It shouldn’t take 20 years to decide whether to build a desalination plant
Last winter’s extreme storms notwithstanding, water remains scarce in California. Between climate change and ongoing growth, California can’t afford to squander a single gallon.
Yet in Orange County, a project that could increase water supply by 50 million potable gallons daily has been awaiting approval since 1998.
There are pros and cons aplenty to the $1 billion desalination plant proposed for Huntington Beach by Poseidon Water. And in the nearly 20 years during which state and local authorities mulled it, all have been masticated thoroughly.
It deserves approval. Desalination has worked in arid places such as Israel, and all options should be on the table. Besides, any water project that has the support of former U.S. Sen. Barbara Boxer, a longtime environmentalist, has passed vigorous scrutiny – and then some.
Like the plant Poseidon recently opened to the south in Carlsbad, the Huntington Beach facility would add a critical, if pricey, source of freshwater in drought years. Would it be a silver bullet? No. Would it pose environmental risks? Yes.
Like the coastal power plant it would replace, it would be an oceanfront eyesore. Also it could hog energy, discharge brine and suck mass quantities of seawater, potentially endangering marine life.
That said, oil well-studded Huntington Beach isn’t exactly Point Reyes, and the desalination plant would be smaller and less aesthetically offensive than the ugly smokestacks and boilers that occupy the site now.
Its operator, acquired in recent years by the publicly traded Brookfield Infrastructure Partners of Boston, has put forth many volumes of plans for mitigation.
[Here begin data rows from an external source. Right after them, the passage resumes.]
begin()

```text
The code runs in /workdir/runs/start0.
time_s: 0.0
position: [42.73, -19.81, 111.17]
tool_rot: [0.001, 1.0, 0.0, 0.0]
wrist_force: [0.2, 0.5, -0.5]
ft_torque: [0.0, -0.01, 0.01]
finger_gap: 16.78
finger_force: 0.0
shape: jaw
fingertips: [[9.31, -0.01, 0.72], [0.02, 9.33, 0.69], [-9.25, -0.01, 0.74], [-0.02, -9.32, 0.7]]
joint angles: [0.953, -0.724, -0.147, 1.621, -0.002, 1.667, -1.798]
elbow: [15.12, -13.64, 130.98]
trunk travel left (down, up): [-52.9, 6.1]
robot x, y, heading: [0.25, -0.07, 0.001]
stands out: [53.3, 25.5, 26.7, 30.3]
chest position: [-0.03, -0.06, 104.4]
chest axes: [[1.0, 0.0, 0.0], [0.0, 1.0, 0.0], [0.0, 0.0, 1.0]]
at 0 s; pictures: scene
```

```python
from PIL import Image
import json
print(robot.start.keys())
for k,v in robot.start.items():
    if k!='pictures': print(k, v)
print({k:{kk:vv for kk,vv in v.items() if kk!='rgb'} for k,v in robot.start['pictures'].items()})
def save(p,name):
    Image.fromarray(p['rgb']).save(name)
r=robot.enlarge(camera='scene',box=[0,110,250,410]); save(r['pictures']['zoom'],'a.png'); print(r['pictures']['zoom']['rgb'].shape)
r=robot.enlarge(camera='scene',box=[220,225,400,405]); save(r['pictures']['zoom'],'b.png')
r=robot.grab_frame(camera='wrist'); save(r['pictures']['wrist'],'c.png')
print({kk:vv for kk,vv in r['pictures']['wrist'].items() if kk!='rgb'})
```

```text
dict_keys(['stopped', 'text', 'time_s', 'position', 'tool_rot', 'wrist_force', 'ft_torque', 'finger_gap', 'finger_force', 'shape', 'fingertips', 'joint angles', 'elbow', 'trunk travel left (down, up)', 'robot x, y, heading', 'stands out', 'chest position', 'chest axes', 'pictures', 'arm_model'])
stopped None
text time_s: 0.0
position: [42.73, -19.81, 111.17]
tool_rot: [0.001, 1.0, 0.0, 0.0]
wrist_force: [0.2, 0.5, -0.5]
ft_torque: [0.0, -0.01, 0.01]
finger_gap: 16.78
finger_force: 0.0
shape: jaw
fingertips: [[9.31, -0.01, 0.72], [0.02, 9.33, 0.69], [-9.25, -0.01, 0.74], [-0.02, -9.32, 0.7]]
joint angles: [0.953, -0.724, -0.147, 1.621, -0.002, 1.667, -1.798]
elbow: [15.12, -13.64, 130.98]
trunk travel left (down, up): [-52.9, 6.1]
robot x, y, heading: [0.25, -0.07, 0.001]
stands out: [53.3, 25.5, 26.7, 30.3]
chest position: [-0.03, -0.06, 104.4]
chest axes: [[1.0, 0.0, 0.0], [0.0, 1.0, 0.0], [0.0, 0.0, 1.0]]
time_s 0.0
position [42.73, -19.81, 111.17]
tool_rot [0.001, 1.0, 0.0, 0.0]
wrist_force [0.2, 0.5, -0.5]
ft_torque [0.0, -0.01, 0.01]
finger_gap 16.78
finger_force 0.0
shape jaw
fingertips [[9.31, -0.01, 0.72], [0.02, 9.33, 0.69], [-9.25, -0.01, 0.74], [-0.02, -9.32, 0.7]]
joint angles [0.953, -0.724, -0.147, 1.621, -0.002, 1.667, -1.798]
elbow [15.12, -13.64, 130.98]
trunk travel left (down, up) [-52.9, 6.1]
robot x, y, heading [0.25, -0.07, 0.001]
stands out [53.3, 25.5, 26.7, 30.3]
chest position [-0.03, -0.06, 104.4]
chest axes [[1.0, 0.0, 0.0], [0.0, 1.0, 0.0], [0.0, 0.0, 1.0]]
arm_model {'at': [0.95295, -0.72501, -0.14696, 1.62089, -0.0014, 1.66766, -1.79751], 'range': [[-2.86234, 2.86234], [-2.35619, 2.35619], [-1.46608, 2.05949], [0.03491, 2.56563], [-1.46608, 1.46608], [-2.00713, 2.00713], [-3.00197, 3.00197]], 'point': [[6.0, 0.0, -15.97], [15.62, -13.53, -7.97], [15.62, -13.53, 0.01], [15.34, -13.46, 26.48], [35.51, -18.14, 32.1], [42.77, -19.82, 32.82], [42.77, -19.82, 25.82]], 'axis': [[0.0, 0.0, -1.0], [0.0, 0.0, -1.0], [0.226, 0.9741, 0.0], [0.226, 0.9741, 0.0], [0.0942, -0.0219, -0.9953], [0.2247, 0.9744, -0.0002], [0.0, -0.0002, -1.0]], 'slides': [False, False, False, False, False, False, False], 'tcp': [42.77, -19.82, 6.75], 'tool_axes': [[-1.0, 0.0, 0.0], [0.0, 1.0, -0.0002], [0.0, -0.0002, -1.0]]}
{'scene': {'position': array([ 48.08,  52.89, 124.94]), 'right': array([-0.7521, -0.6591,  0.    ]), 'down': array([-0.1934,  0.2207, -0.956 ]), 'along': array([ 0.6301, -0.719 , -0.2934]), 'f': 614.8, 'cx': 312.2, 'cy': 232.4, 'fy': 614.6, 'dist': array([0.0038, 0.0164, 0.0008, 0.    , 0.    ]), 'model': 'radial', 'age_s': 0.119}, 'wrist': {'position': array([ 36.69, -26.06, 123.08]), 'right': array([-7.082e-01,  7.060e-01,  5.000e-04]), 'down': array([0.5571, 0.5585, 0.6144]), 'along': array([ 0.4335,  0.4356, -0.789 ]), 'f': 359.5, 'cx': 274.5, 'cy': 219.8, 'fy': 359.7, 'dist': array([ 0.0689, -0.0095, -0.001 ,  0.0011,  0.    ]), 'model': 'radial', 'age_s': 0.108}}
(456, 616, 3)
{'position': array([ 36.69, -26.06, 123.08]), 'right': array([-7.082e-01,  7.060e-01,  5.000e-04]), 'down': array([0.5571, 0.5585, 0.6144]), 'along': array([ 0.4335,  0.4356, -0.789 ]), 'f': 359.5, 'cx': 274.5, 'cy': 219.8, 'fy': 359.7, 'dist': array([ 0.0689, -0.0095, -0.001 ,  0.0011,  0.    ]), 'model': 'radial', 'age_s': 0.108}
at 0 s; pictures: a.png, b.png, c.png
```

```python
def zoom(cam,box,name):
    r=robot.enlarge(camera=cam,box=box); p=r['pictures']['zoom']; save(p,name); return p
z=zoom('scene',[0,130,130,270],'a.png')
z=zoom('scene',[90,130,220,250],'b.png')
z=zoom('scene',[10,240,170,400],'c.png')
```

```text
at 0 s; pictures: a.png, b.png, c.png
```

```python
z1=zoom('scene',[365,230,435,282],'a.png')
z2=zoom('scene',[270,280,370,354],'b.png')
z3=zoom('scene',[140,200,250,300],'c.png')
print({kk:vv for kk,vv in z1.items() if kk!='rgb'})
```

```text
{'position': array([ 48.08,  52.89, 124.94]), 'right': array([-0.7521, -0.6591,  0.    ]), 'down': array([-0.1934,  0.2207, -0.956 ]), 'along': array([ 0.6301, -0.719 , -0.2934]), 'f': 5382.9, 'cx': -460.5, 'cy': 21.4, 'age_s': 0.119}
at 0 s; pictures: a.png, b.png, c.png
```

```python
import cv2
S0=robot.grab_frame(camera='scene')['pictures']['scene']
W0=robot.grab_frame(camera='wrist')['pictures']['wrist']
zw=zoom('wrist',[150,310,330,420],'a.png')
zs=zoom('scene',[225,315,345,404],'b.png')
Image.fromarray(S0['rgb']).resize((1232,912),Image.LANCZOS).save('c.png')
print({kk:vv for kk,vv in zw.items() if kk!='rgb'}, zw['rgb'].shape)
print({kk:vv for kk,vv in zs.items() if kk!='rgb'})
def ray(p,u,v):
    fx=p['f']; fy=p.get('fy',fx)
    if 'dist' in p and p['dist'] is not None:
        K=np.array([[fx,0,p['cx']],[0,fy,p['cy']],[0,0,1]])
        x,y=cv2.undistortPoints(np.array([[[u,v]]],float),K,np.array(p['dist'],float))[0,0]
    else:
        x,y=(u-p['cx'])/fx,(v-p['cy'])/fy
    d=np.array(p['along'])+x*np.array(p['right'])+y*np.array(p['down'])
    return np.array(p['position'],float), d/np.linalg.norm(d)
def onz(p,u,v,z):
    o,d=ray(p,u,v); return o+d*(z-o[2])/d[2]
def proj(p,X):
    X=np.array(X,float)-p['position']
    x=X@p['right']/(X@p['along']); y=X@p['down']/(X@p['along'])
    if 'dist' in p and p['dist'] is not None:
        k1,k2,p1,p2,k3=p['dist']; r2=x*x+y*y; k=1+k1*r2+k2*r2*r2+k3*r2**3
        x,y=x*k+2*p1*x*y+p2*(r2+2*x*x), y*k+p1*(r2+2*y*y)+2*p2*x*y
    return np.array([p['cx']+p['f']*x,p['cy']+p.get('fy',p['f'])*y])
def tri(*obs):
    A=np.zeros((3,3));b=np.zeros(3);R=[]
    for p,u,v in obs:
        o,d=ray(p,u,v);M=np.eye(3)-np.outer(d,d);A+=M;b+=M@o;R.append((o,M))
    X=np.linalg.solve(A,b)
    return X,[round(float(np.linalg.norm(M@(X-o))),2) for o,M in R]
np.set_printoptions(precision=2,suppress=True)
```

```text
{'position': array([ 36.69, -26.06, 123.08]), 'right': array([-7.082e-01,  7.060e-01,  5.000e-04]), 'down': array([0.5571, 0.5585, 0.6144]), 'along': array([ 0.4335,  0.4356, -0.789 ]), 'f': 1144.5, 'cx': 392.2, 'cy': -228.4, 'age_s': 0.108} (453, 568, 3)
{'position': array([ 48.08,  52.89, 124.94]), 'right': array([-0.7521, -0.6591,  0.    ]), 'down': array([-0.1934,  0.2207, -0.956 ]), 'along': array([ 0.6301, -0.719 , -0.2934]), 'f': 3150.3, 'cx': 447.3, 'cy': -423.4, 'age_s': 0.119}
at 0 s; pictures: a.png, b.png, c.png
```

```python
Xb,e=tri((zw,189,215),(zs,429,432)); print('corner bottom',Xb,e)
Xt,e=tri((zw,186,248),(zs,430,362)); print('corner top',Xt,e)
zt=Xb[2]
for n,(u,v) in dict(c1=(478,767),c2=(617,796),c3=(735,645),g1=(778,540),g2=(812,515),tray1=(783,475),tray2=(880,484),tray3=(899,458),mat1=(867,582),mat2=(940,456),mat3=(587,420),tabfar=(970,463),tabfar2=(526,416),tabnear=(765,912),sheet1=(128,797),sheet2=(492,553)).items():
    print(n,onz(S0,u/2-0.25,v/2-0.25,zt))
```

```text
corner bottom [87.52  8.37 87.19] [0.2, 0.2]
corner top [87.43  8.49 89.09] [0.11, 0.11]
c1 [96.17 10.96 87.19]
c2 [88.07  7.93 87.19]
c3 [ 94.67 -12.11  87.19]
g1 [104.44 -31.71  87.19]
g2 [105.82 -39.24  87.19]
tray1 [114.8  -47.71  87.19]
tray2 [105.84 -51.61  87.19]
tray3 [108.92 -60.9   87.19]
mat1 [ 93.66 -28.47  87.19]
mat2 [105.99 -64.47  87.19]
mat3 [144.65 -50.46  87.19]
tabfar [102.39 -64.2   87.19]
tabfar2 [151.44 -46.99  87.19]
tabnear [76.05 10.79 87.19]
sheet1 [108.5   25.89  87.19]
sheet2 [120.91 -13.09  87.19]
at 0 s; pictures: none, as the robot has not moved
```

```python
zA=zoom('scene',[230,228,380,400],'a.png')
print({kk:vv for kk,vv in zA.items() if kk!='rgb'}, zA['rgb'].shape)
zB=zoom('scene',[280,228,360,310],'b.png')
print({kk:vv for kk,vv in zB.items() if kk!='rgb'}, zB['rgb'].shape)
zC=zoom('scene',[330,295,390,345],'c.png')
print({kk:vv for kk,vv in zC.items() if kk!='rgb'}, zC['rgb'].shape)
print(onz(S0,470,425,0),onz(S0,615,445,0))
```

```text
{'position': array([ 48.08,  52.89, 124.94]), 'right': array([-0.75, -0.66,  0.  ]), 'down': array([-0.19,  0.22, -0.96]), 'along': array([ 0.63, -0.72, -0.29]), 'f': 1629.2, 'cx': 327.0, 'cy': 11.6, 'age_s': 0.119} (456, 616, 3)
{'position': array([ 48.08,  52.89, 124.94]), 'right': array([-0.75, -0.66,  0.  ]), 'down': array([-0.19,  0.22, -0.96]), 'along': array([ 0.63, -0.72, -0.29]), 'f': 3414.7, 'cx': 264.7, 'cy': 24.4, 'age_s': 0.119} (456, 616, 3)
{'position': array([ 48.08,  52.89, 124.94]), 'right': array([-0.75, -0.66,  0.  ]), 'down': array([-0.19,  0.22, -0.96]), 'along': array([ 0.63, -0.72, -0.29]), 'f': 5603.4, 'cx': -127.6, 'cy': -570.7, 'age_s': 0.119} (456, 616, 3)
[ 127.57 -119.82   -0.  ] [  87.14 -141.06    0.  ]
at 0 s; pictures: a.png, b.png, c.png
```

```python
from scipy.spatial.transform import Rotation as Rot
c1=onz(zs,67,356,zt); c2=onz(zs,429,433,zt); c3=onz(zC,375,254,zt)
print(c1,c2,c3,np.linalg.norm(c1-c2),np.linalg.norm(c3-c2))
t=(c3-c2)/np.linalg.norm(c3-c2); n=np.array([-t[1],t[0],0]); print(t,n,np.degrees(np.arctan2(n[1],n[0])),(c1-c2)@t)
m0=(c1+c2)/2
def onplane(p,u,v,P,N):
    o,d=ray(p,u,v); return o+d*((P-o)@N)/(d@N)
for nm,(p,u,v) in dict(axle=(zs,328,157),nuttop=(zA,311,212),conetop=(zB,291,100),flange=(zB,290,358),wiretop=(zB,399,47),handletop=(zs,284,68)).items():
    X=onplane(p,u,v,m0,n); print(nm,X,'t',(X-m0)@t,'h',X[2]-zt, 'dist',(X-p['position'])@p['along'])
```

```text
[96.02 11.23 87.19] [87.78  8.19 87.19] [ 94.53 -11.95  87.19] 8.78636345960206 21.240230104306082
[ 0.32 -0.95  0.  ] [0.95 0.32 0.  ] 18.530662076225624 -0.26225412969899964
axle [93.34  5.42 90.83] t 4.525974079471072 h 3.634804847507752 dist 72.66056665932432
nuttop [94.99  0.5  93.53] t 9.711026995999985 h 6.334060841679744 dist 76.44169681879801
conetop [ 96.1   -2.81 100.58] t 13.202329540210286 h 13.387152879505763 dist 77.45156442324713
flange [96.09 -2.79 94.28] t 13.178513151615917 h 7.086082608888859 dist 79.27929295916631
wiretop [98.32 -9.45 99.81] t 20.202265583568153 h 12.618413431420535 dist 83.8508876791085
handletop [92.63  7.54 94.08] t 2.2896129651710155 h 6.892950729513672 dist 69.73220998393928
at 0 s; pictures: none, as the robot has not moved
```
Poseidon says it will protect nearby wetlands, minimize energy consumption, make the plant carbon neutral, deal with the brine and protect sea life.
Meanwhile, from a statewide perspective, it would ease demand on Northern California’s snowpack and rivers, relieve pressure on the fragile Sacramento-San Joaquin River Delta, and help drought-proof the water supply for arid Southern California, where every drop counts.
All this and more has been analyzed and considered. In fact, over the years, as environmental regulations shifted and tightened, the plant’s operators have twice restarted the application process from scratch.
That’s fine; a project of this scope should get a hard look, and municipalities up and down the coast are watching with intense interest.
But two decades is much too long to still be looking. It’s time to show that California can still get important projects like this one done.